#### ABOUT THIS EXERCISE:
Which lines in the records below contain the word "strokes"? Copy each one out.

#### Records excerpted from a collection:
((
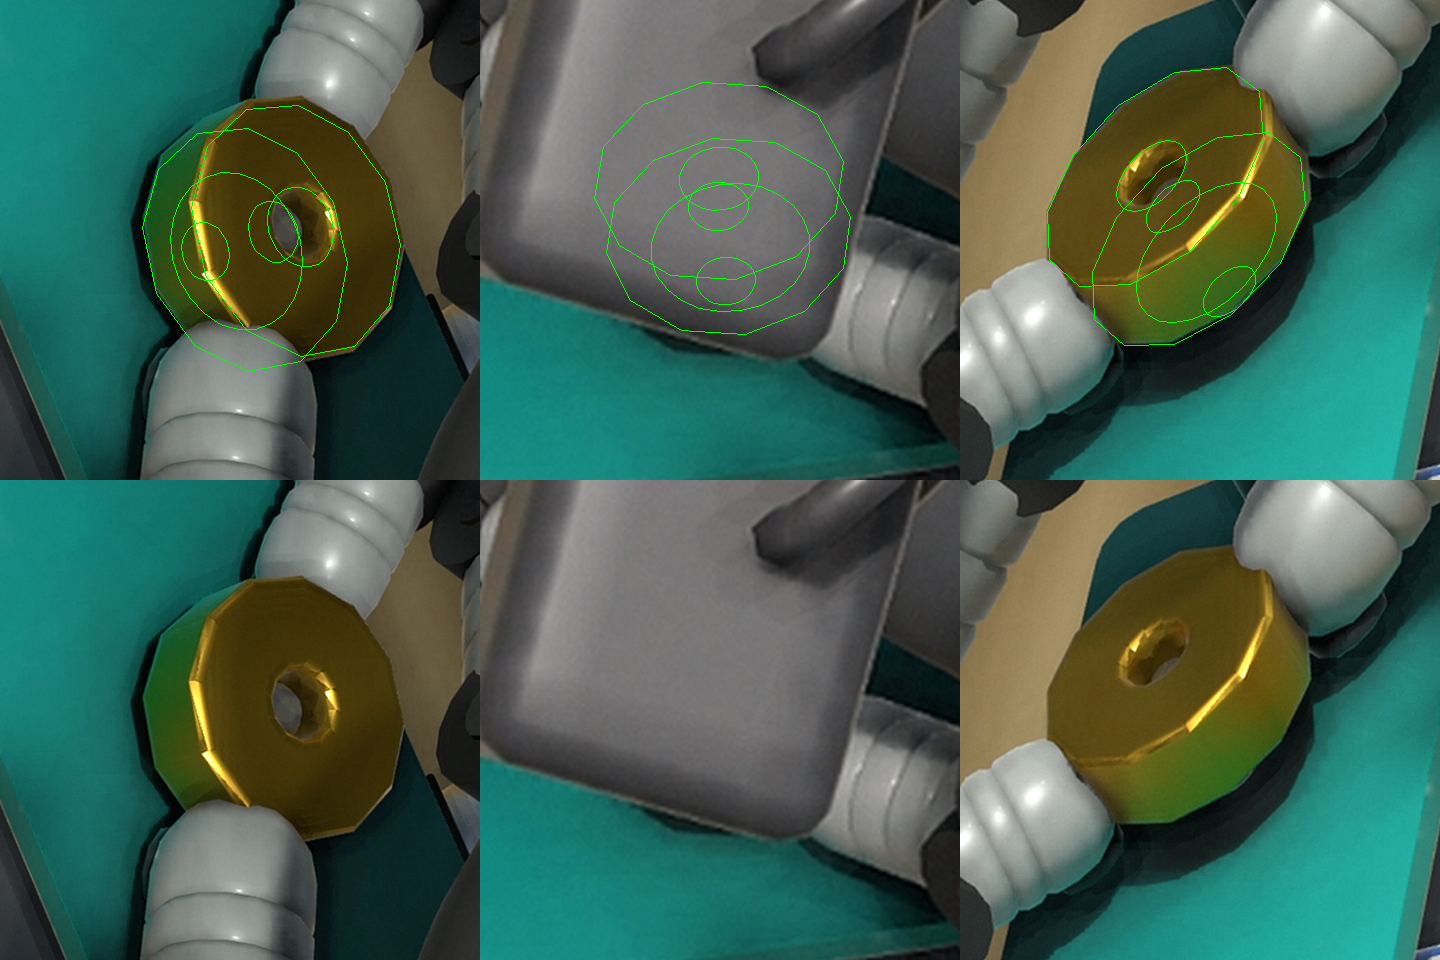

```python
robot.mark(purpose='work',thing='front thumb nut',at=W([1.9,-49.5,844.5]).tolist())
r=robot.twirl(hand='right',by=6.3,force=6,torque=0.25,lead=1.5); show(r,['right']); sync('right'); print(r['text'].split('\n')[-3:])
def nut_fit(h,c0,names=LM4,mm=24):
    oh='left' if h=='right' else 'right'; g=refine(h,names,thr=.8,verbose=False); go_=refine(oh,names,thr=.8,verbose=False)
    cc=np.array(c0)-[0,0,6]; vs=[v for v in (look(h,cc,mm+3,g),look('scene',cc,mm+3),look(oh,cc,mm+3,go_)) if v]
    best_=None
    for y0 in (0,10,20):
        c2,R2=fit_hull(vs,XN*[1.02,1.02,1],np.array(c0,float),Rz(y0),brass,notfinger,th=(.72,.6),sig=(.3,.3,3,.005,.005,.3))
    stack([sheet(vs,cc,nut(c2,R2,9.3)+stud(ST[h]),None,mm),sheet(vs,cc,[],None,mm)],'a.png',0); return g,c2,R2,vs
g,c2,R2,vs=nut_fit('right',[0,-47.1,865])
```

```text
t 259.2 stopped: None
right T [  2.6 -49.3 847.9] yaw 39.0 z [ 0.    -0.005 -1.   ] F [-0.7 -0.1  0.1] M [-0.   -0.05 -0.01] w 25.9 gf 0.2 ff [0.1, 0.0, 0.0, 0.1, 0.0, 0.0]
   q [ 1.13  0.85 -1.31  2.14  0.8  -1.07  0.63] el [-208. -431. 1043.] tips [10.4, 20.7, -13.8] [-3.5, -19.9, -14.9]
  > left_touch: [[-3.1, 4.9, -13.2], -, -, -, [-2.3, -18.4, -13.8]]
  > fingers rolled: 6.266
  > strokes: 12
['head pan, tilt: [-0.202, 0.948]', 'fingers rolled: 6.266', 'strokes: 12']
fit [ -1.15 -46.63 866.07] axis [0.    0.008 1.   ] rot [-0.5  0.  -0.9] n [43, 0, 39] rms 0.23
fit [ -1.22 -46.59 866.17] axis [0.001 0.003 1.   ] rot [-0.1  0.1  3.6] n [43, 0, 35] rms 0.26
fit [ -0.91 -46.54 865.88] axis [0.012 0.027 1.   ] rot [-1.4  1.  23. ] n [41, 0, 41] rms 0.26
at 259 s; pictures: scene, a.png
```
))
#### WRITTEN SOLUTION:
  > strokes: 12
['head pan, tilt: [-0.202, 0.948]', 'fingers rolled: 6.266', 'strokes: 12']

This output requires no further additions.